Alabora’nın son açıklaması şöyle:

“YENİ ŞAFAK GAZETESİ’Nİ SORUMLU GAZETECİLİĞE DAVET EDİYORUM!

Yeni Şafak Gazetesi, 10 Haziran 2013 günü yönetmiş ve başrolünü oynamış olduğum “Mi Minör” oyununu, “Bu ne tesadüf” başlığı ile, Gezi Olayları’nın provasını yapmakla ilişkilendirerek akla mantığa sığmayacak bir komplo teorisi ortaya atmıştı. Haberin yayınlandığı gün bir basın toplantısı ile iddiaları yalanlayarak Yeni Şafak Gazetesi’ne de isterlerse benimle bağlantıya geçebileceklerini belirtmiştim. Avukatım konu ile ilgili hukuki süreci de başlatmıştı.

Yeni Şafak Gazetesi bugün birinci sayfadan “Mi Minör’den Önce Londra ve Mısır Turu” başlığı ve asılsız iddialarla beni bir planın parçası gibi göstermeye çalışmıştır. Yeni Şafak’ın iddialarını tek tek ayrıntıları ile yalanlamadan önce, kendilerini sorumlu gazeteciliğe davet ettiğimi vurgulamak isterim. Ben gazetecilerin rahatlıkla ulaşabildikleri, aynı zamanda profesyonel bir iletişim ajansıyla çalışan bir oyuncuyum. Yeni Şafak Gazetesi “haberde dürüstlük-nesnellik” ilkesini benimsiyorsa söz konusu iddiaları yayınlamadan önce benim görüşümü de almalıydı.

Gazete öncelikle ön sayfadaki haber metninde “… Mi Minör oyunuyla olayların provasını yaptığı ortaya çıkan Memet Ali Alabora…” diye bir ibare kullanarak okuyucuyu sanki böyle bir olgu varmış gibi yönlendirmektedir. Benzer bir cümle haberin iç sayfalarda yer alan devam metninde ise “iddia edilmişti” şeklinde kullanılmıştır. İlk olarak şunu belirtmek gerekir ki “ortaya çıkan” hiçbir şey yoktur, bu tamamen Yeni Şafak Gazetesi’nin aklı, mantığı zorlayan iddiasıdır.

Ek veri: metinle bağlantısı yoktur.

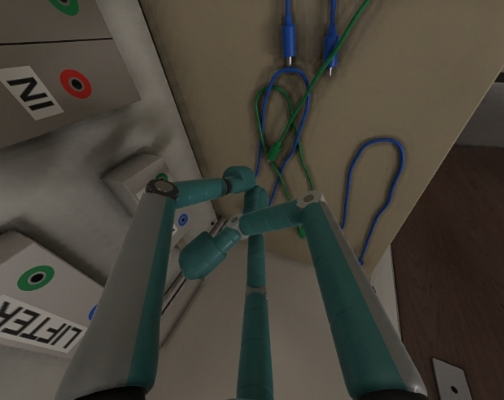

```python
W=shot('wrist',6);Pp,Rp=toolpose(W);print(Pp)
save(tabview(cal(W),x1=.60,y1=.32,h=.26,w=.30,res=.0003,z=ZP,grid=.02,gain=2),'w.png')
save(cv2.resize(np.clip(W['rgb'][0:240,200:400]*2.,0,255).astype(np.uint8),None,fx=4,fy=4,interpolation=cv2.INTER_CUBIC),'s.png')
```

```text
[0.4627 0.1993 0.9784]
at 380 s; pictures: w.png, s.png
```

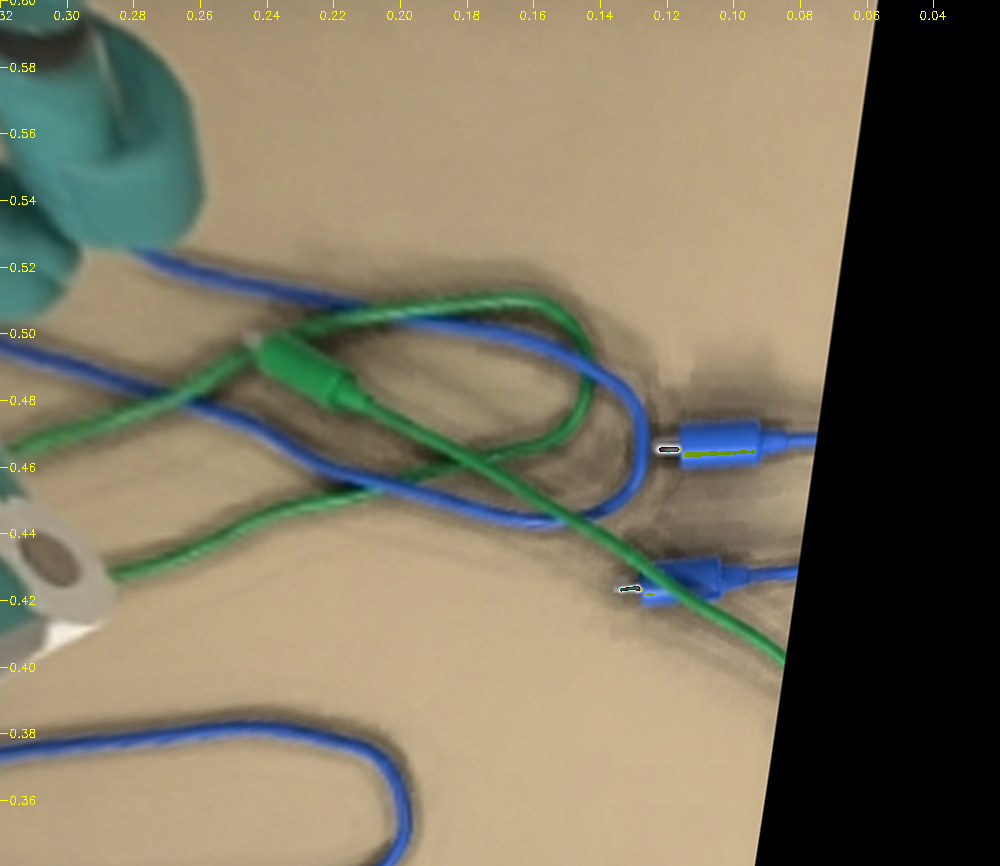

Gazete 2011 ve 2012 yıllarında yakın arkadaşlarım ve eşimle yaptığım tatil amaçlı bir haftalık Mısır seyahatlerimi ve en son Mart 2012’de yapmış olduğum Londra seyahatimi hiçbir dayanak göstermeden Gezi Olayları ile ilişkilendirecek şekilde haberleştirmiştir.

Bilindiği gibi Kızıldeniz deniz turizmi açısından dünyanın sayılı yerlerinden biridir. Kızıldeniz’in ortasında hiçbir kara parçası olmayan mercan kayalıklarının oluşturduğu “dolphin riff” adı verilen bölgeye Marsa Alam şehrinden turlar düzenlenmektedir. Ben de geçtiğimiz iki yaz bu vesile ile Marsa Alam’a giderek yol hariç tüm zamanımı denizin ortasında bir teknede geçirerek “Seafari” isimli firmanın düzenlediği turlara katıldım.

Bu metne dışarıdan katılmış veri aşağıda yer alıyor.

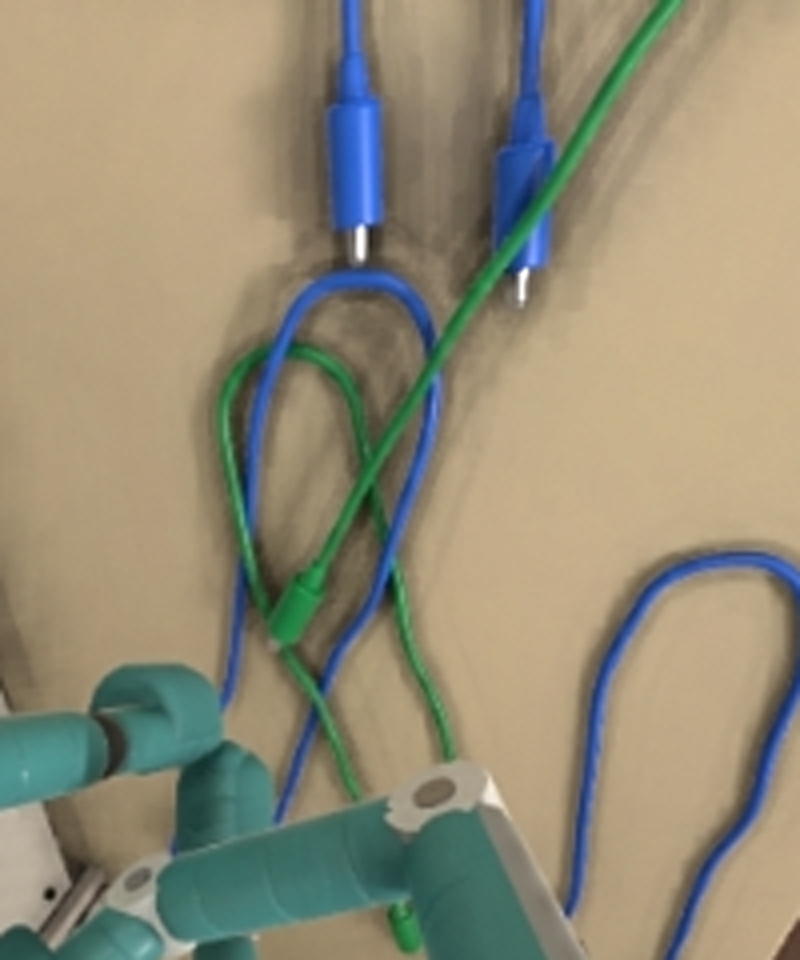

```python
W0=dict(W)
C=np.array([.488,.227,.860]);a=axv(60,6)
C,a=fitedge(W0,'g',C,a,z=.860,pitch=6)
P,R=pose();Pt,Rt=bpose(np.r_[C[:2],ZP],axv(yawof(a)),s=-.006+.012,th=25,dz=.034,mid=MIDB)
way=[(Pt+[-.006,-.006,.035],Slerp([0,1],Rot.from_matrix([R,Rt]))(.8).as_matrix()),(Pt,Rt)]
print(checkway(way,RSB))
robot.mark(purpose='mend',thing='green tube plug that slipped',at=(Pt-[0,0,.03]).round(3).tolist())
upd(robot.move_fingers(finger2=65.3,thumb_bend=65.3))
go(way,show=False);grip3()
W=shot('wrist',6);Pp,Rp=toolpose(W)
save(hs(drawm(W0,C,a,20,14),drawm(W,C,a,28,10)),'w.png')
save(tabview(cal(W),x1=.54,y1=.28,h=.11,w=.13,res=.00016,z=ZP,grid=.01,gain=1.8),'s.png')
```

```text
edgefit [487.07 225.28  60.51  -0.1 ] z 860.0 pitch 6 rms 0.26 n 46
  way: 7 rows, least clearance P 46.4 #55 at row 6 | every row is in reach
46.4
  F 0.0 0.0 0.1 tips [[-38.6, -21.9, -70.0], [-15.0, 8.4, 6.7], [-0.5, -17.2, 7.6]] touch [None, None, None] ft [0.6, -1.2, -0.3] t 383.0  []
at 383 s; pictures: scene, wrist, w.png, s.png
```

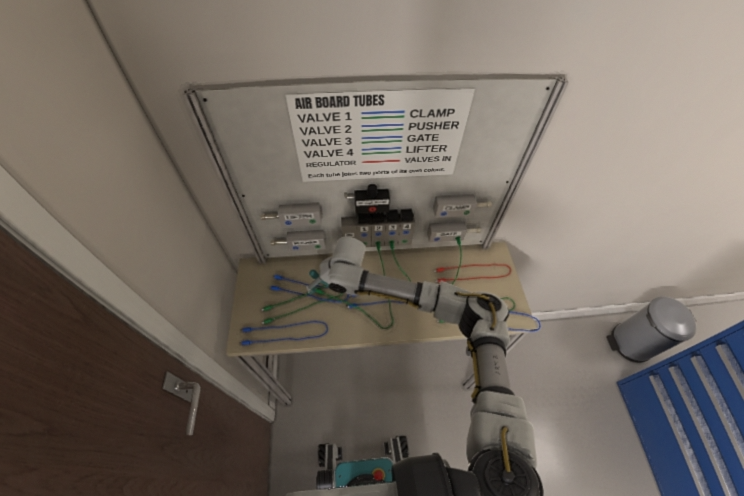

İki Mısır seyahatim boyunca da havalimanı ve “Seafari” çalışanları ve kara yolu sırasında durakladığımız yerlerdeki esnaf dışında hiç kimseyle görüşmedim.

Yeni Şafak Gazetesi aynı haberde “Gezi Eylemleri’nden 3 ay önce de Londra’da görüşmeler yaptığımı” iddia etmiş. Londra’ya en son Yeni Şafak Gazetesi’nin iddia ettiği gibi Gezi Parkı Olayları’ndan 3 ay önce değil, 14 ay önce gittim. Londra’ya en son 29 Şubat – 17 Mart 2012 tarihleri arasında eşimin Londra’da başrolünü oynadığı, hakkında The Times, The Telegraph, The Guardian gibi önde gelen gazetelerde olumlu eleştiri yazıları yayınlanan, İngiltere’nin yaşayan en ünlü oyun yazarlarından David Edgar’ın“Pentecost” isimli oyunu vesilesiyle ona destek olmak için gittim. Londra’da bulunduğum süre içinde Turkmax’ta yayınlanan “Heberler” programının kendime ait bölümlerini de oradan gerçekleştirdim. O zamandan beri de İngiltere’ye hiç gitmedim.

Yeni Şafak Gazetesi’nin hakkımda yapmaya devam ettiği asılsız haberlerle ilgili hukuki yolları avukatımın kullanacağını belirtir, kendilerinden ülkemizin içinde bulunduğu bu hassas dönemde okuyucularını kışkırtıcı ve şahsımı hedef gösteren haberler yapmamalarını, gazetecilik etik ilkelerine bağlı kalmalarını rica ederim.”